Дуэйн встал на колени. Неожиданно возникшая где-то глубоко внутри нестерпимая боль постепенно разливалась по всему телу. Но эта боль была вызвана отнюдь не ссадинами, царапинами или ушибами. Горло перехватило, а боль вдруг превратилась в ужасную опухоль, в тяжелый камень, который нельзя было ни проглотить, ни выплакать вместе со слезами и который угрожал задушить Дуэйна, когда тот, подняв лицо к безоблачному небу, попытался вдохнуть.
Стоя на коленях, Дуэйн в отчаянии колотил кровоточащими ладонями по земле. В эти ужасные минуты он пообещал Витту и Богу, в которого не умел верить, что отомстит, что кто-то обязательно поплатится за содеянное.
На собрание Велосипедного патруля, назначенное Майком, пришли только Майк О’Рурк и Кевин Грумбахер. Кевин нервничал, нетерпеливо мерил шагами курятник и вертел в пальцах резиновую ленту, в то время как Майк сохранял спокойствие, понимая, что и Дейл, и остальные ребята нашли занятия поинтереснее, чем бежать летним утром на какие-то глупые собрания.
– Не бери в голову, Кев, – проговорил он с продавленного дивана, на котором лежал. – Я поговорю с ребятами в другой раз, когда мы будем вместе.
Кевин остановился, открыл было рот, чтобы что-то сказать, да так и замер при виде неожиданно появившихся на пороге Дейла и Лоренса.
Было очевидно, что Дейл необычайно взволнован: его глаза возбужденно горели, волосы были в беспорядке. Лоренс тоже выглядел очень взволнованным.
– Что случилось? – спросил Майк.
Дейл схватился за косяк двери и, задыхаясь, с трудом выговорил:
– Только что звонил Дуэйн… Ван Сайк пытался убить его.
Майк и Кевин изумленно переглянулись.
– Это правда, – выдохнул Дейл. – Он позвонил мне перед самым приходом полиции. Ему пришлось позвонить в пивную «У Карла» и попросить передать отцу, что тому лучше вернуться домой. Потом он позвонил Барни. А еще он боялся, что Ван Сайк придет, когда он будет ждать дома, но Ван Сайк не появился… А отец, когда приехал, ему не поверил… А его собака погибла… Не то чтобы Ван Сайк ее убил, но виноват все равно он, потому что…

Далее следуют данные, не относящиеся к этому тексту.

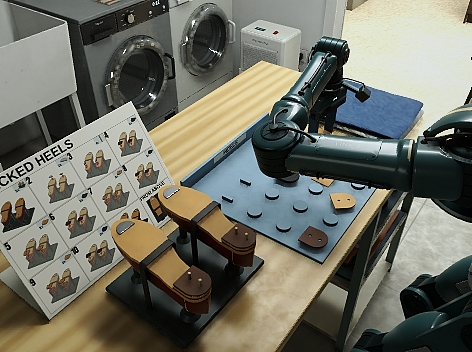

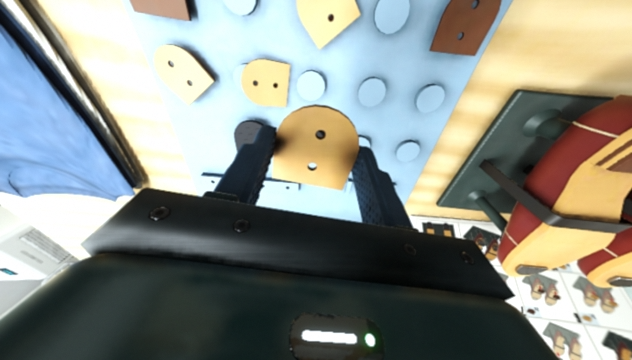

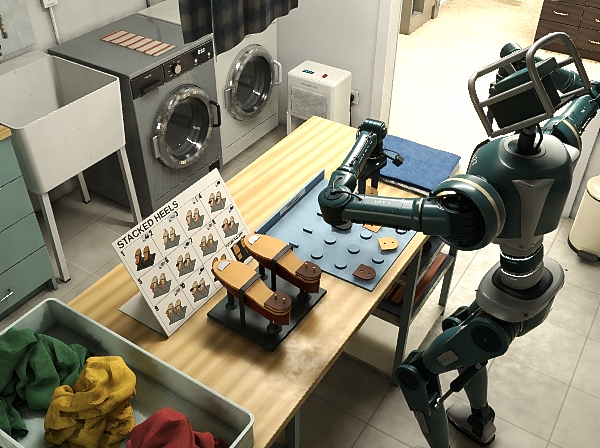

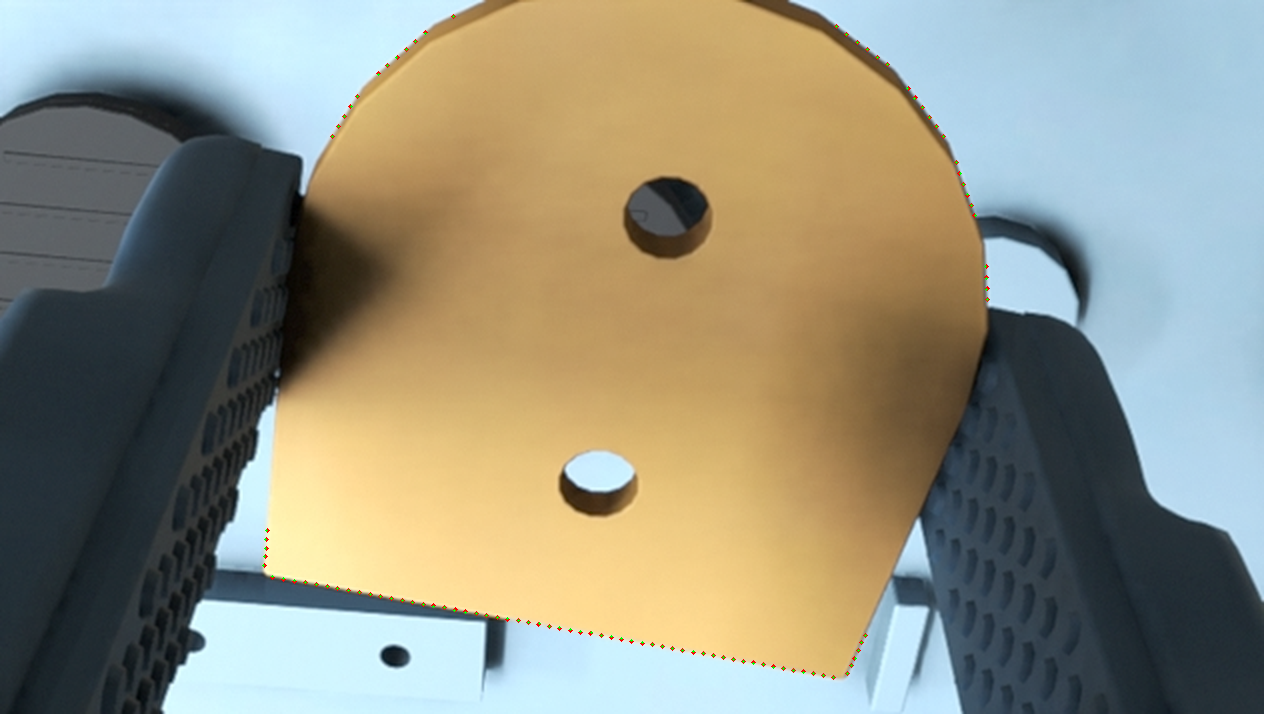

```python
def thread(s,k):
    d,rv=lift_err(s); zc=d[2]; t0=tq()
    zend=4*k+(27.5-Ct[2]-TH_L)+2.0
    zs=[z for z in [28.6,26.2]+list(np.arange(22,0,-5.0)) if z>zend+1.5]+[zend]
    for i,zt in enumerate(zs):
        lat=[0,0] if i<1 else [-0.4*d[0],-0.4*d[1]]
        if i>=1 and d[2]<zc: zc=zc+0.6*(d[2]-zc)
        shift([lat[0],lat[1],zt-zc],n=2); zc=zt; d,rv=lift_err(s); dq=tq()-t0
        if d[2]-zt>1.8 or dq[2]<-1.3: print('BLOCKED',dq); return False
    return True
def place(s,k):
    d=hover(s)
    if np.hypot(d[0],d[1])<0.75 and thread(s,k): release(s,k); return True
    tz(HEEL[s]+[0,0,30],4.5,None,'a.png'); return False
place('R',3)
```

– Да подожди ты, успокойся, – перебил его Майк.
Дейл замолчал.
Майк встал:
– А теперь давай все сначала и по порядку. Так, как ты рассказываешь истории, когда мы собираемся вместе. Сначала скажи главное: жив ли Дуэйн и что с ним? А потом объясни толком, как Ван Сайк пытался убить его.
Дейл бросился на диван, который только что освободил Майк. Лоренс пристроился на подушке, валявшейся на полу. Кевин замер там, где его застало появление мальчиков, и стоял совершенно неподвижно. Только пальцы безостановочно сплетали и расплетали сложные узоры из резиновой ленты.
– Ладно, – кивнул Дейл и, еще немного помолчав, начал: – Мне только что звонил Дуэйн. Примерно полчаса назад… Ван Сайк… вернее, он думает, что это был Ван Сайк, но точно не видел… В общем, кто-то, сидевший в грузовике Ван Сайка, пытался задавить Дуэйна на Джубили-Колледж-роуд. Недалеко от водонапорной башни.
– Господи Исусе! – изумленно выдохнул Кевин и тут же осекся под строгим взглядом Майка.
Дейл кивнул и растерянно посмотрел на друзей, словно до него самого только что дошел истинный смысл случившегося.
– Дуэйн сказал, – после паузы снова заговорил он, – что грузовик сначала пытался сбить его на дороге, а потом снес ограду и погнался за ним по полю. А колли его умер… вроде как от страха.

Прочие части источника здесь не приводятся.